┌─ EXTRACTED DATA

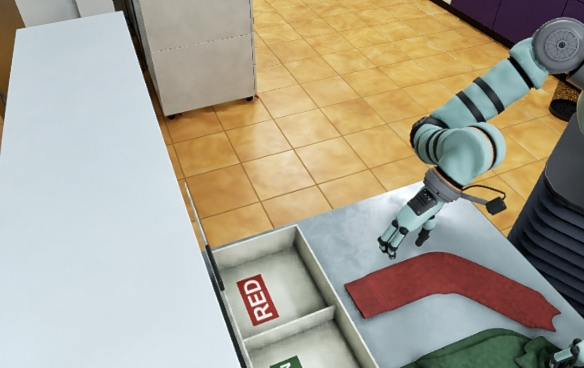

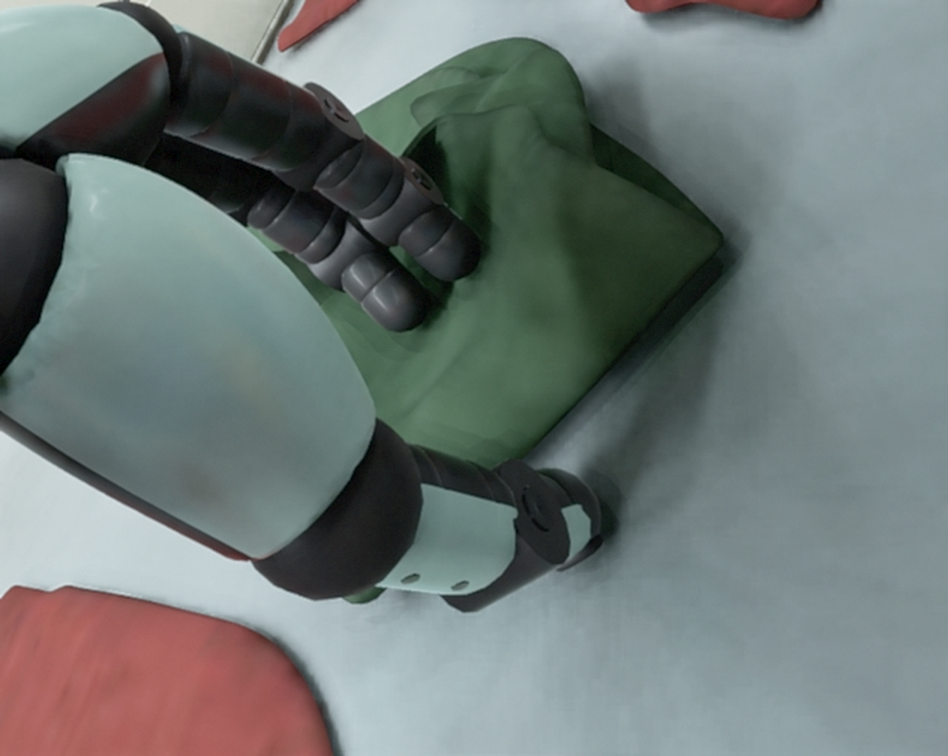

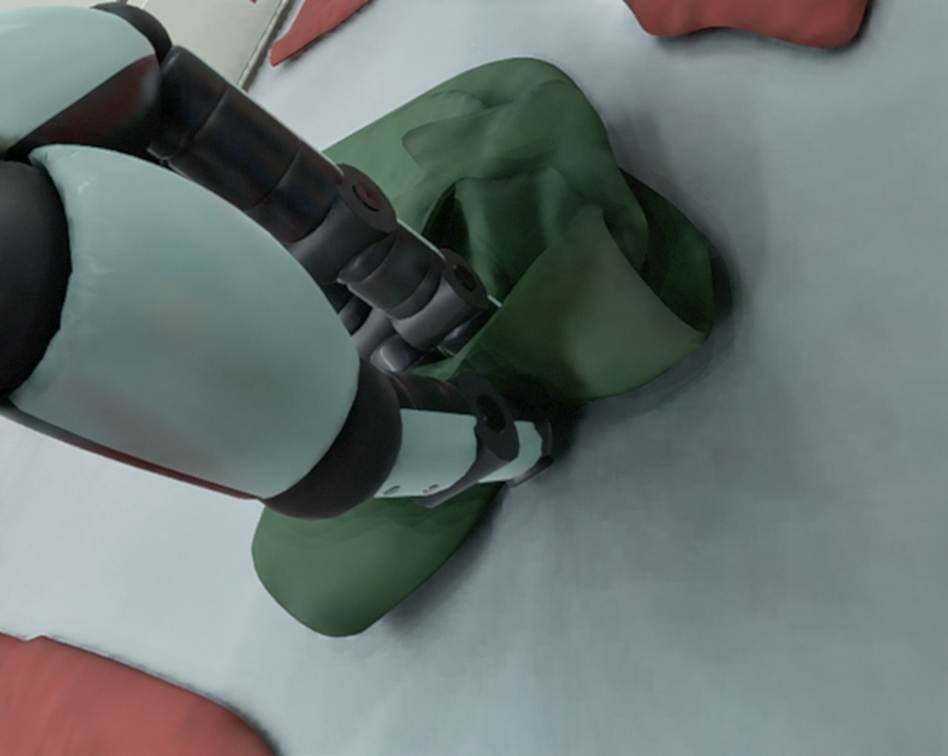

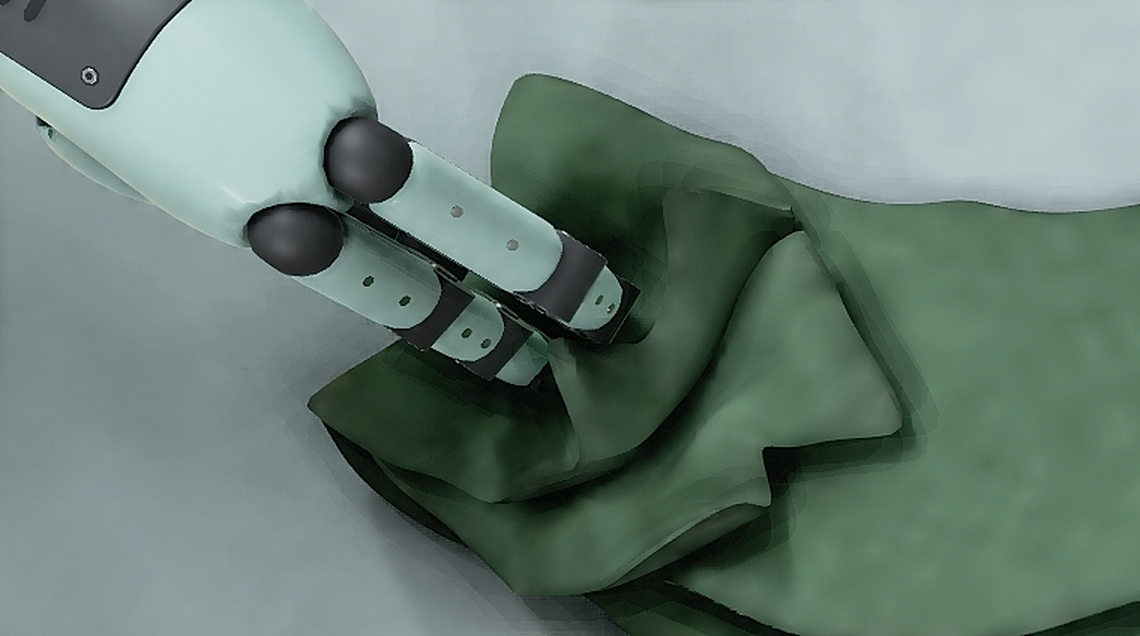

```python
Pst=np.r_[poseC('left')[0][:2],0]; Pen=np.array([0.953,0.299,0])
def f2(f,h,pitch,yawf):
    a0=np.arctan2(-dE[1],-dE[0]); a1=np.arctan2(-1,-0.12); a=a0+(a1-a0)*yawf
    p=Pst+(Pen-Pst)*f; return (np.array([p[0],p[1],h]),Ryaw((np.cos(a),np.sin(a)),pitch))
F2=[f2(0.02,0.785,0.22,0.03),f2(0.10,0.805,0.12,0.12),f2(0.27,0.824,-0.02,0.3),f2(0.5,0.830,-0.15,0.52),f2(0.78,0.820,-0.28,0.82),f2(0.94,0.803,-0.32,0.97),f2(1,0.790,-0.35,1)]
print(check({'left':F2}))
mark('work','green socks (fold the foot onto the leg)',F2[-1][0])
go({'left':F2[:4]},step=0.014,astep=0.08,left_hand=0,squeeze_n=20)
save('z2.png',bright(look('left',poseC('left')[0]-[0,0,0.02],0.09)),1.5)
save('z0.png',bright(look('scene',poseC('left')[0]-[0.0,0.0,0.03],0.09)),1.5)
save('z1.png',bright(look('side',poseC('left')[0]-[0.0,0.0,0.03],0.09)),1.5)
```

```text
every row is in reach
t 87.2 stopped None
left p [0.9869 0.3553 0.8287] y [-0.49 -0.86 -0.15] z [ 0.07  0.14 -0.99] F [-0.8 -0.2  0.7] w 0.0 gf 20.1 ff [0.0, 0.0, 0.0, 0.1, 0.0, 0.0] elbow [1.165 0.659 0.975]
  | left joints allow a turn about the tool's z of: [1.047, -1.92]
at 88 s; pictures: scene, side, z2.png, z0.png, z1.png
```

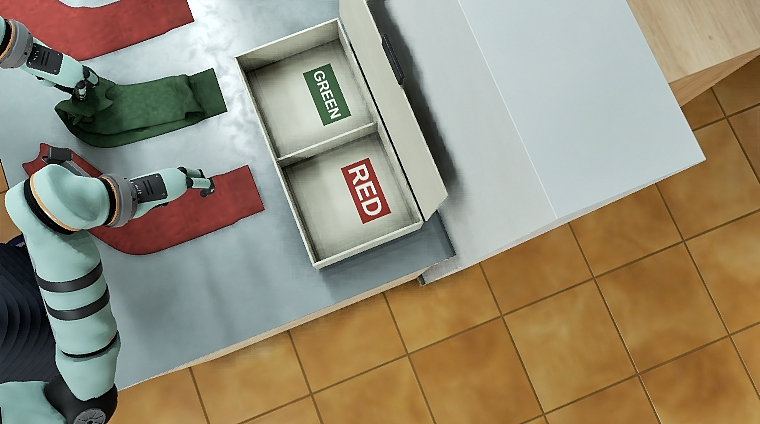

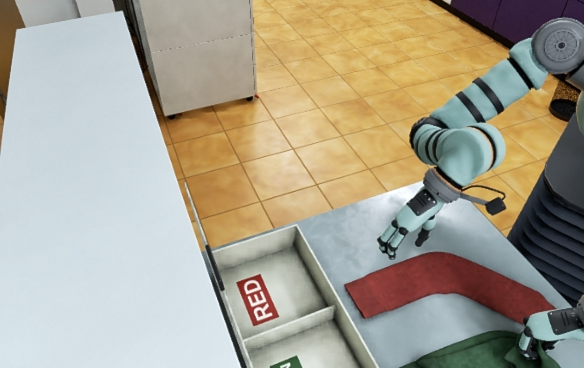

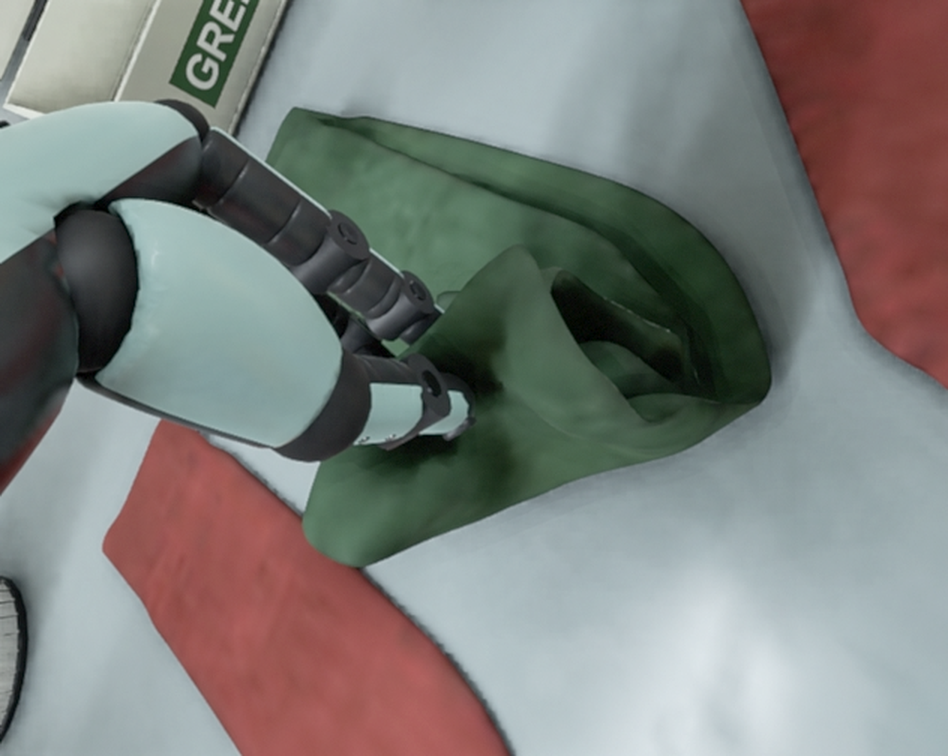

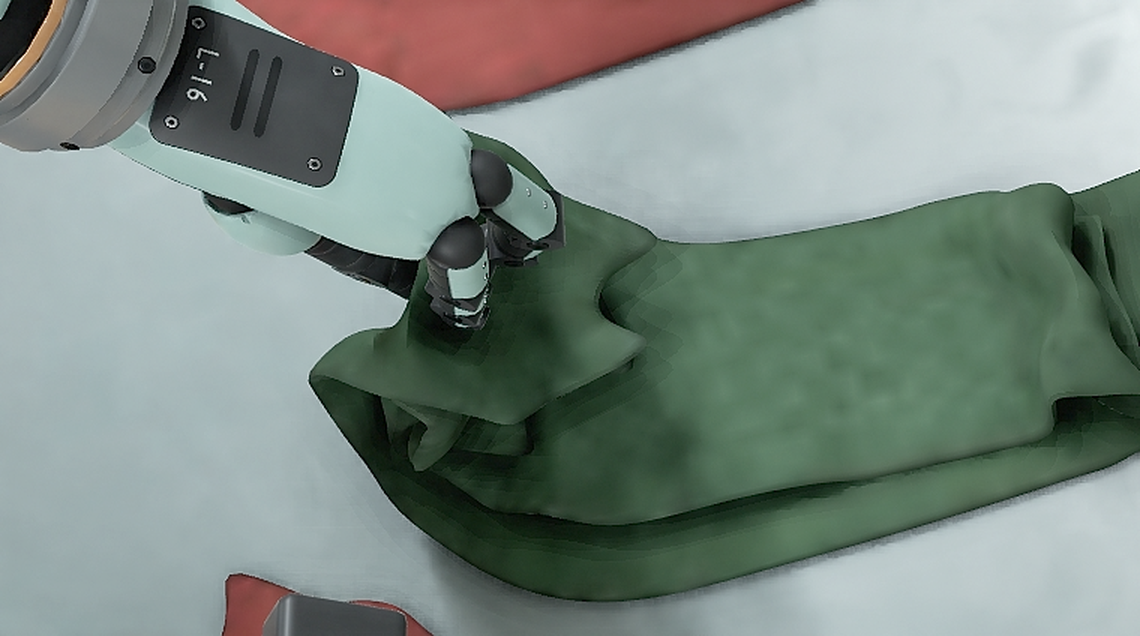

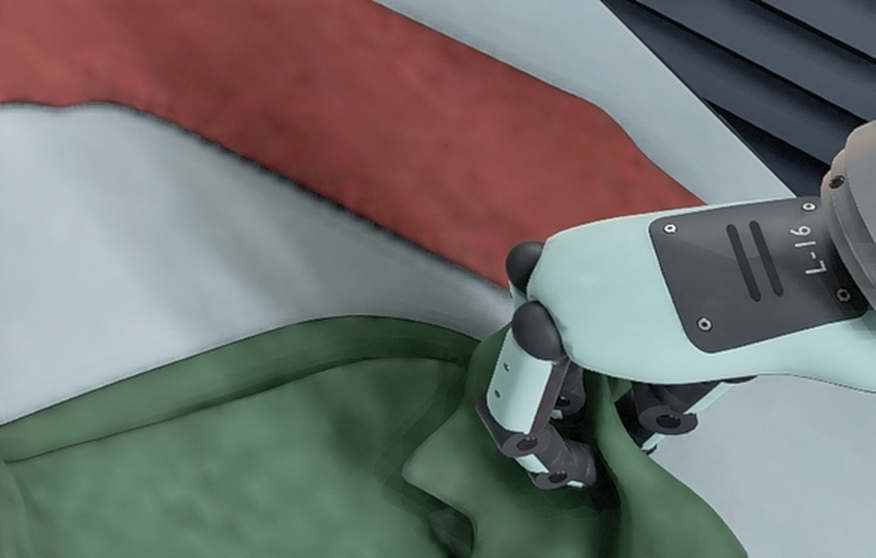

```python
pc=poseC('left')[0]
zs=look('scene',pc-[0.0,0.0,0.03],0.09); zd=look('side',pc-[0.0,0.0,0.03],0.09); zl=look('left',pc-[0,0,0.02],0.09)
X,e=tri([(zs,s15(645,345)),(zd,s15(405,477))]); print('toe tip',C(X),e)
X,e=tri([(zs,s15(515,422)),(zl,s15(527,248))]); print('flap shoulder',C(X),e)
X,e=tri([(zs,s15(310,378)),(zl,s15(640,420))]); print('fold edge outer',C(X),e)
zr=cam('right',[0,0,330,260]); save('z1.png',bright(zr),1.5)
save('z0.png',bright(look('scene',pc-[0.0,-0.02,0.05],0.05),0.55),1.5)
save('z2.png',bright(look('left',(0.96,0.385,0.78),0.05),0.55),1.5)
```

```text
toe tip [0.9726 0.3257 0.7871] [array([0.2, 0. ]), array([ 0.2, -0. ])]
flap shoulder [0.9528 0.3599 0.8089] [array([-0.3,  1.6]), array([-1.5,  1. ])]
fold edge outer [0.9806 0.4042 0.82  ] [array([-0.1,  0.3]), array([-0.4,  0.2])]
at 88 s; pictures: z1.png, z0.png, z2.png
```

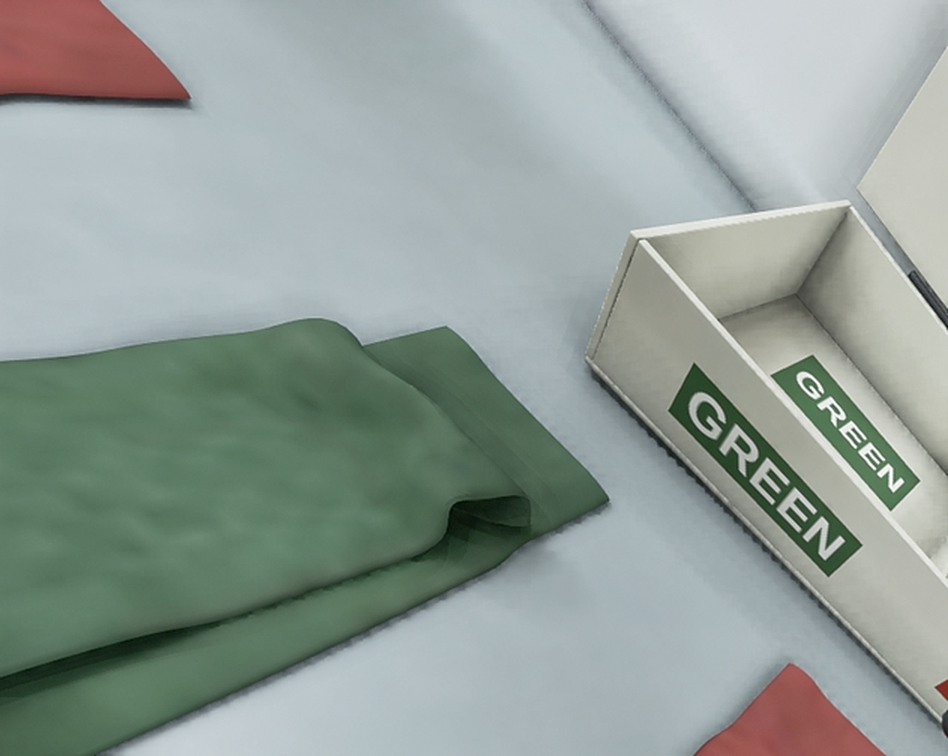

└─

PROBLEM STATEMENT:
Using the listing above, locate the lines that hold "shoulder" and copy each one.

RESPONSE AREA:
X,e=tri([(zs,s15(515,422)),(zl,s15(527,248))]); print('flap shoulder',C(X),e)
flap shoulder [0.9528 0.3599 0.8089] [array([-0.3,  1.6]), array([-1.5,  1. ])]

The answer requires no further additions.